EUR/USD: On the back foot with three-day losing streak ahead of US GDP
|- EUR/USD has charted a bearish lower high at 1.1215.
- The pair appears on track to set new 2019 low below 1.11.
- A deeper drop could be seen if the US Q1 GDP is kept unchanged or revised higher.
EUR/USD appears on track to test the recent low of 1.1107, having dropped for a third straight day on Wednesday and may print fresh 2019 lows in the North American session if the US reports a better-than-expected first quarter GDP.
The currency pair is currently trading at 1.1138, representing marginal gains on the day.
The shared currency fell 0.26% on Wednesday with German jobs data confirming the Eurozone’s strongest economy is going through a rough patch. Germany’s unemployment rate rose from 4.9% to 5.%, marking the first increase in two years. Also, Germany reported the largest one month increase in unemployment in 10 years.

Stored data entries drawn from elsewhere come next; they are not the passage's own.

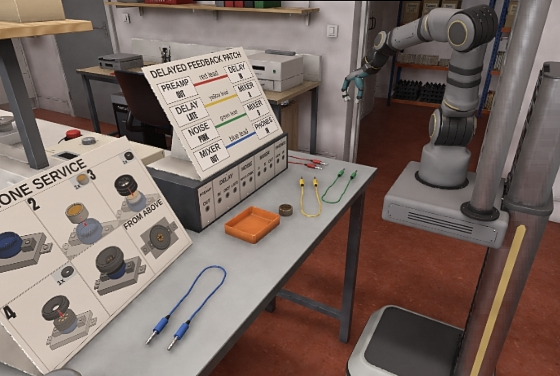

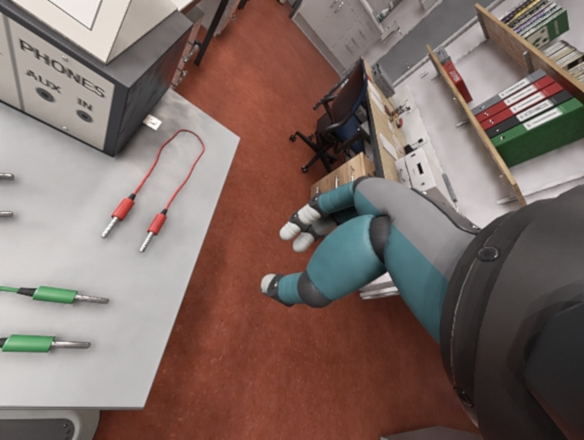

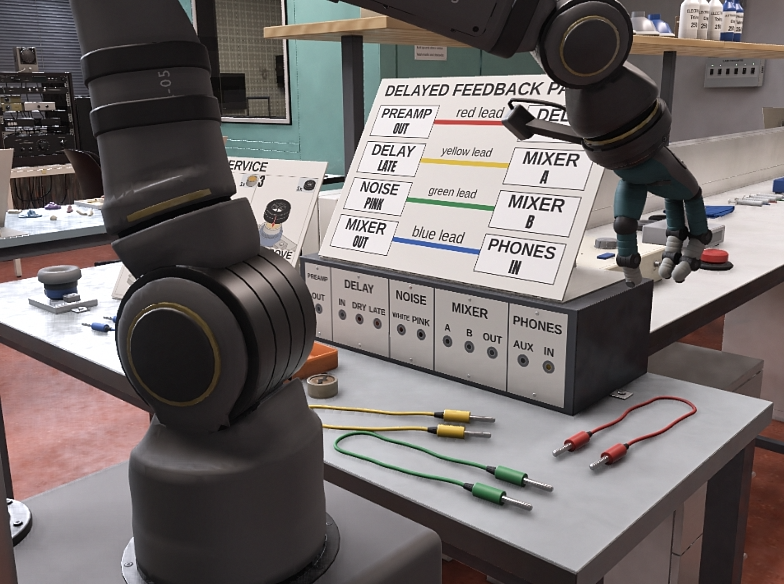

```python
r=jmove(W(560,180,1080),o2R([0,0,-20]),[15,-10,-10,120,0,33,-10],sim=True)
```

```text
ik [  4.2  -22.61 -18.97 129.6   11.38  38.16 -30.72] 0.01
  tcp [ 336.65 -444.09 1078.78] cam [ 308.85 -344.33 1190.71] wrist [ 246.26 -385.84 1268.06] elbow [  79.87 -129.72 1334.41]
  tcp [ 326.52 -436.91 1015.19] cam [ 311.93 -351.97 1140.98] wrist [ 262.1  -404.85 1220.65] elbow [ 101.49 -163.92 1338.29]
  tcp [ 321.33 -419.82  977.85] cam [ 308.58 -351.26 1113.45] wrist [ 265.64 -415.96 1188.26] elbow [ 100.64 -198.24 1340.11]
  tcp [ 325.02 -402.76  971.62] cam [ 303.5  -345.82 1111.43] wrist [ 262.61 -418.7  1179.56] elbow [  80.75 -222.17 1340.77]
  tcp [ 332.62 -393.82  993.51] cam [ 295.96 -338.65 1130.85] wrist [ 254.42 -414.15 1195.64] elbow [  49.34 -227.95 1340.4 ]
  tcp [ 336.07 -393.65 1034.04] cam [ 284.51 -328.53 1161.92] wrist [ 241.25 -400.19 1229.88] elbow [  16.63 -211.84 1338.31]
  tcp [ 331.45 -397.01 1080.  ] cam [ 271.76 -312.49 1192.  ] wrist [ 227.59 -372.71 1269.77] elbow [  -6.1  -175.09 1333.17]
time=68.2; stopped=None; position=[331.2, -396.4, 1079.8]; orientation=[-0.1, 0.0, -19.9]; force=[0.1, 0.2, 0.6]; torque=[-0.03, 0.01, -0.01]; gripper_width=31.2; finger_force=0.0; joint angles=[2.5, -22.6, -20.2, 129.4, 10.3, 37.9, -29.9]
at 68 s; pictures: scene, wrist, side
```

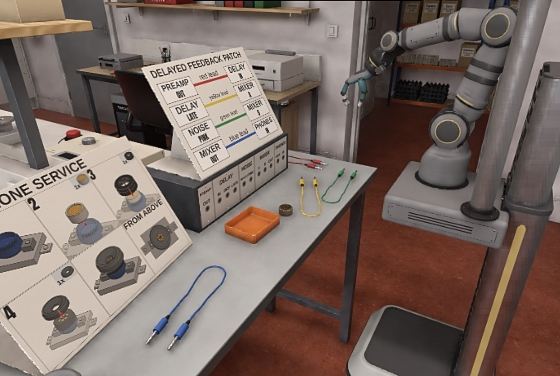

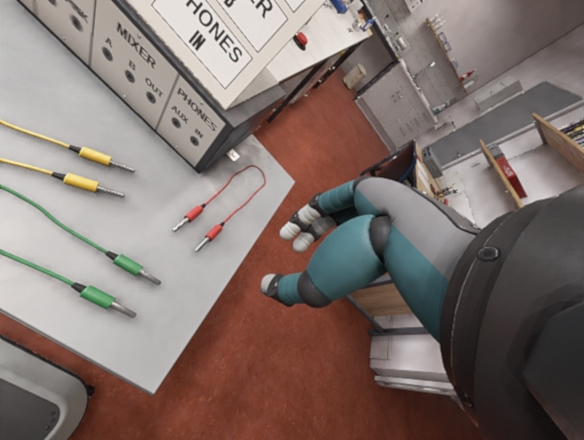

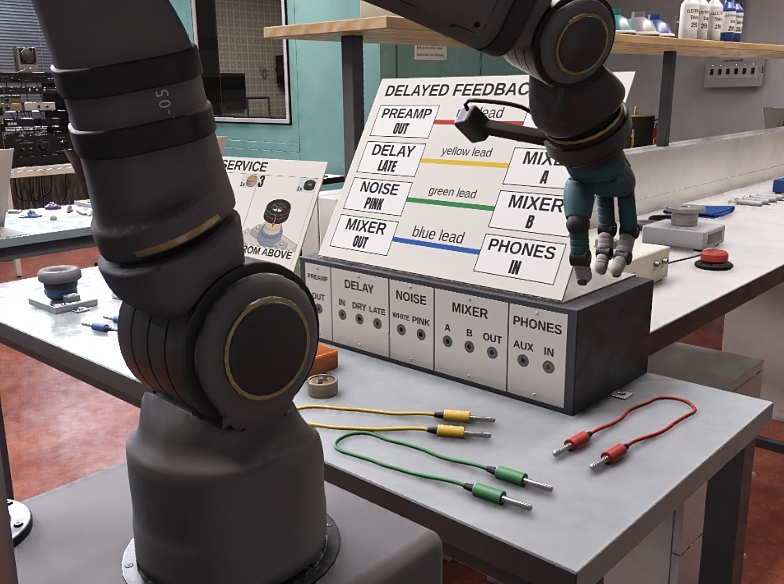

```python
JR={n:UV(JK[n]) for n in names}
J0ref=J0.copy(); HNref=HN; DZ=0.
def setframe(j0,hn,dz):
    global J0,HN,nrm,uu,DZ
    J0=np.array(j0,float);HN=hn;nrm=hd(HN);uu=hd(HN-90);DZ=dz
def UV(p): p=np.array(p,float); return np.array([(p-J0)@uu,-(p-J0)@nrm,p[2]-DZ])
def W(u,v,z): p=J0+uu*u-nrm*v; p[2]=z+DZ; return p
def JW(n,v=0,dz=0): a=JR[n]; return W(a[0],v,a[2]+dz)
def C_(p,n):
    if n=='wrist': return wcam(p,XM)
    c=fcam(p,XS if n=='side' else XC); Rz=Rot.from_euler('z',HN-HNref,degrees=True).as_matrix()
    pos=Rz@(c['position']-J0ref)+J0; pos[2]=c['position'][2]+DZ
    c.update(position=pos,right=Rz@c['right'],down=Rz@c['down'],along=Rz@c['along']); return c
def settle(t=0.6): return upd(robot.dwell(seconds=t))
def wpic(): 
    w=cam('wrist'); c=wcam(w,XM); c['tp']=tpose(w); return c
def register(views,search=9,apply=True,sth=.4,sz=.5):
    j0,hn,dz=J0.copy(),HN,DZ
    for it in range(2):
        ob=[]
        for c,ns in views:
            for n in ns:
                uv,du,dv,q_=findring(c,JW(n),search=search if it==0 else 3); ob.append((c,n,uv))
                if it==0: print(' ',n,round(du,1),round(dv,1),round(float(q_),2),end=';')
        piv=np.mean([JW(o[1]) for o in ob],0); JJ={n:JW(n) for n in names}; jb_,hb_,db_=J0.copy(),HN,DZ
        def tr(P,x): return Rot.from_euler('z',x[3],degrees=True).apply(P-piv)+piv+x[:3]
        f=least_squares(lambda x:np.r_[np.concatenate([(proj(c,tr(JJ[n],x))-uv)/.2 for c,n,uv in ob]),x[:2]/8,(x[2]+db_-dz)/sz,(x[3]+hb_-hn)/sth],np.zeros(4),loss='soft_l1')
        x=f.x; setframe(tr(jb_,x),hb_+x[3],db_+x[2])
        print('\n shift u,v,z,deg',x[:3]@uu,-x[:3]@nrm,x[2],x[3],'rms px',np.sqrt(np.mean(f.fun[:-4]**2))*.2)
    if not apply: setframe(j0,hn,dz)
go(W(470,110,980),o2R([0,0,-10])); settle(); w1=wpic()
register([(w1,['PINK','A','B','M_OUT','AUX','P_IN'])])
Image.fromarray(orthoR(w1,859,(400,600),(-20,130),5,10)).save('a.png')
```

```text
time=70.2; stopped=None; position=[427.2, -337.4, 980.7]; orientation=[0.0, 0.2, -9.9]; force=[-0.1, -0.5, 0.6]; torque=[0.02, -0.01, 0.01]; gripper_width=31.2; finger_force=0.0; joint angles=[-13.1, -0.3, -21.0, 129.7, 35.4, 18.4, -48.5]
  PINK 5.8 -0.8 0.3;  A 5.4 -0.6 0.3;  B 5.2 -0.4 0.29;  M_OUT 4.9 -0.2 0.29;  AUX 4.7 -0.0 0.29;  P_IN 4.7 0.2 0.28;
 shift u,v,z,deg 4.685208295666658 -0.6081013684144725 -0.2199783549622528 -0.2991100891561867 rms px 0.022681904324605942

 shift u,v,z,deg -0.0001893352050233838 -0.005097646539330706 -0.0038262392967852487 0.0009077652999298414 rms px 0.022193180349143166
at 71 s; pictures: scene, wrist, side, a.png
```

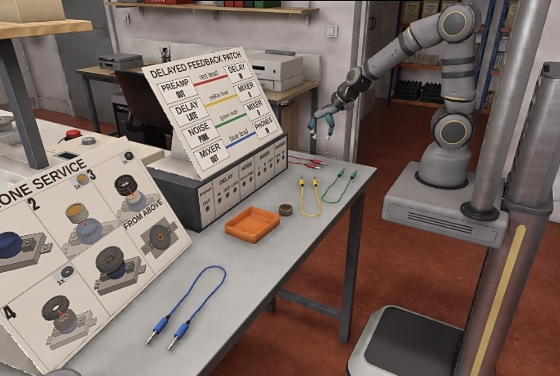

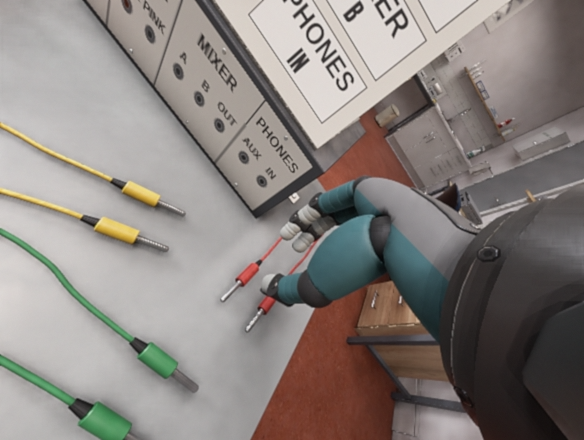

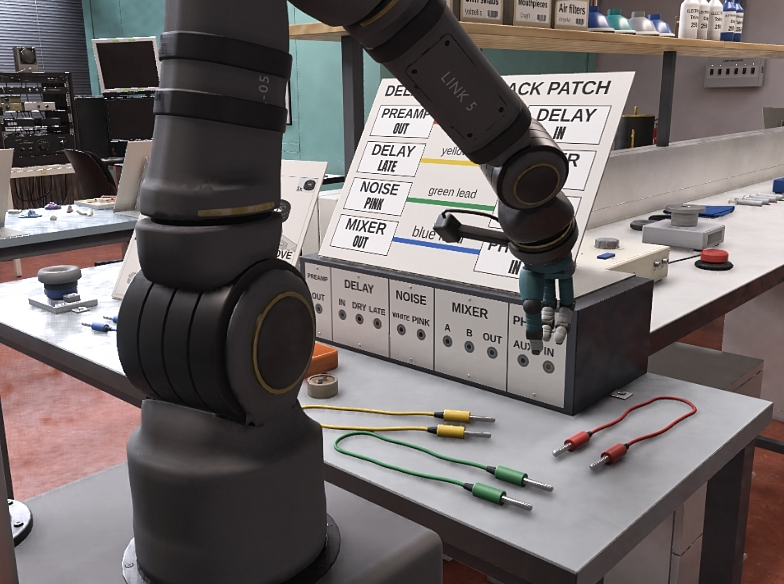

The pair had dropped 0.11% and 0.28% on Monday and Tuesday, respectively, With the three-day losing streak, the EUR has established a bearish lower high at 1.1215. As a result, the low of 1.1107 hit on May 23 could come into play in the European session – more so, as the US-China trade tensions are showing no signs of abating.

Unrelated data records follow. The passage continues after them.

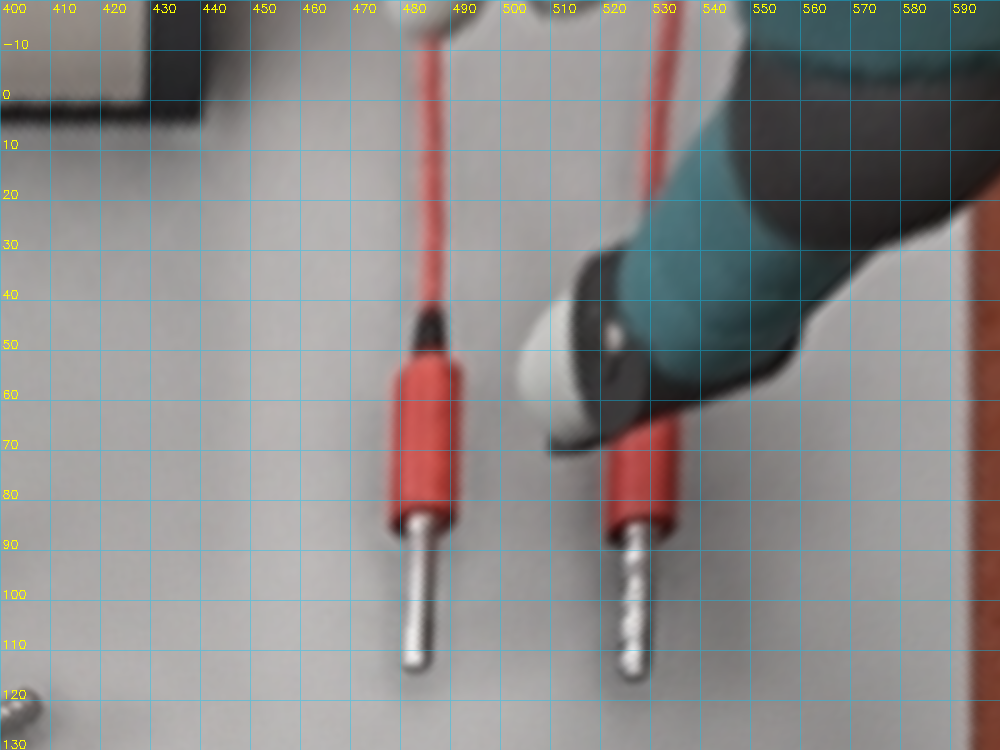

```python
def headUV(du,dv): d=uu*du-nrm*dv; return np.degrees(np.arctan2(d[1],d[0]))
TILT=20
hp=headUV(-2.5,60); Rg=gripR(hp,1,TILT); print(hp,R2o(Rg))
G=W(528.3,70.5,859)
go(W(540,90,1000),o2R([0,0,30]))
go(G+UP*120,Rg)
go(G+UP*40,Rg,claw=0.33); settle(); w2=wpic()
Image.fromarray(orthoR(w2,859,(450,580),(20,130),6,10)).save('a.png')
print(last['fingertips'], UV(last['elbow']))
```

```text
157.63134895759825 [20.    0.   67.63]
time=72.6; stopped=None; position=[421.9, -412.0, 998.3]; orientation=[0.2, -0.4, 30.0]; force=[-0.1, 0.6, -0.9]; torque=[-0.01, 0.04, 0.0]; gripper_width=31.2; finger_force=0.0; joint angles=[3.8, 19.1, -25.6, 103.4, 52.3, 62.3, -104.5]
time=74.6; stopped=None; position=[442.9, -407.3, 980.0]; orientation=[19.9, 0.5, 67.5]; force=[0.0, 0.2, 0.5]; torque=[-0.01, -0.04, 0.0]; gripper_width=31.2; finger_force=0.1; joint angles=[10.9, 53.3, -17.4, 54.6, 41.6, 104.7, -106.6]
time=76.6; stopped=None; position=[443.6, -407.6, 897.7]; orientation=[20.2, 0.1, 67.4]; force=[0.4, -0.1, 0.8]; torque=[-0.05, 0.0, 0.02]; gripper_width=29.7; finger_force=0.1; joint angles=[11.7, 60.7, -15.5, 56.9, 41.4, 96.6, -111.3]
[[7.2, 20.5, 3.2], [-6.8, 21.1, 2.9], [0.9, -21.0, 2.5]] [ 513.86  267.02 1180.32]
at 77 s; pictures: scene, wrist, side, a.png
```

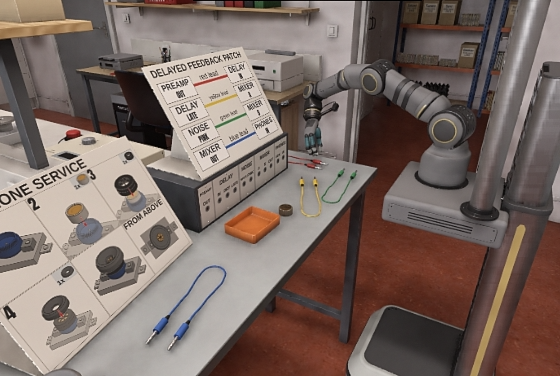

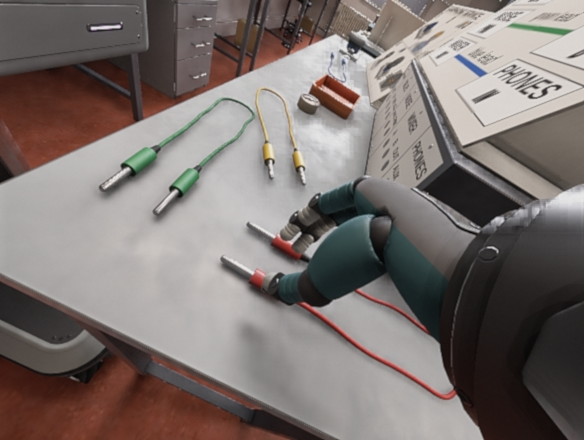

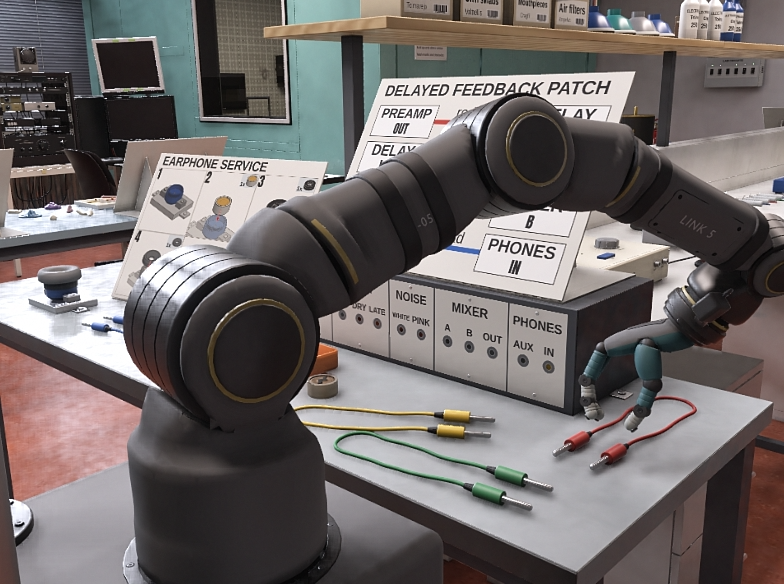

Also, a drop to fresh 2019 lows below 1.11 could be seen if the US macro data betters market expectations, leading to a drop in the Fed rate cut probability.

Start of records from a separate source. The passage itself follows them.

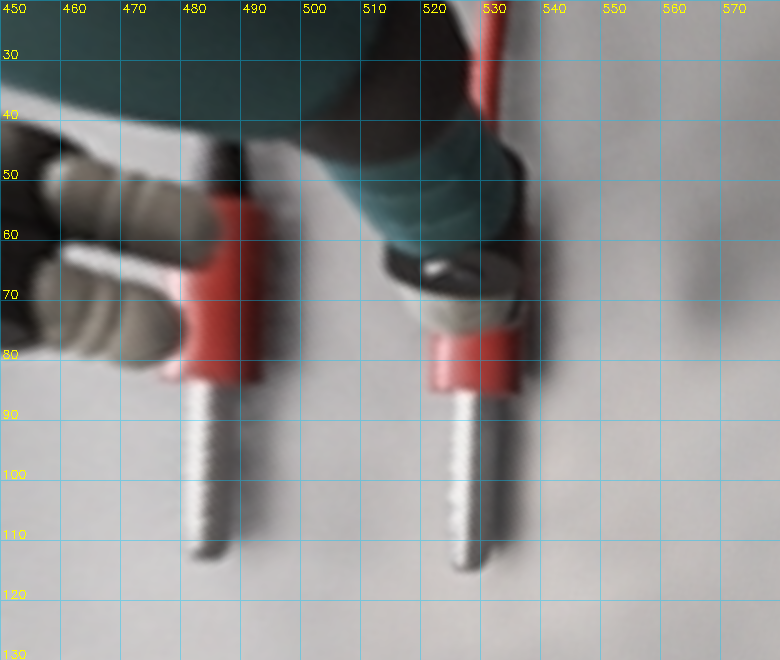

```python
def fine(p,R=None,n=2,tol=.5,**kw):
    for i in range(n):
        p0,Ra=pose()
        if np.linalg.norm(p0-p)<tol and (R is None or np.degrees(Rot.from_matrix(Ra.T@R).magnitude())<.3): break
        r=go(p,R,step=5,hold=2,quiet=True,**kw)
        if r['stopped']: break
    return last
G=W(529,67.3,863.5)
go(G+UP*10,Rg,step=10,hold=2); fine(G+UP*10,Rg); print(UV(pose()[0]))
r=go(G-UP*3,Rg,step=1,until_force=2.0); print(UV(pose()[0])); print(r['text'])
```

The Gross Domestic Product Annualized (Q1), due at 12:30 GMT, is expected to show the US economy expanded 3.1% as opposed to the initial estimate of 3.2% growth. The economy registered a growth rate of 2.2% in the fourth quarter.
The EUR/USD pair, however, may reverse course for a retest of 1.1215 (May 27 high) if the US GDP is revised significantly lower, validating recession fears and strengthening the case for an early Fed rate cut.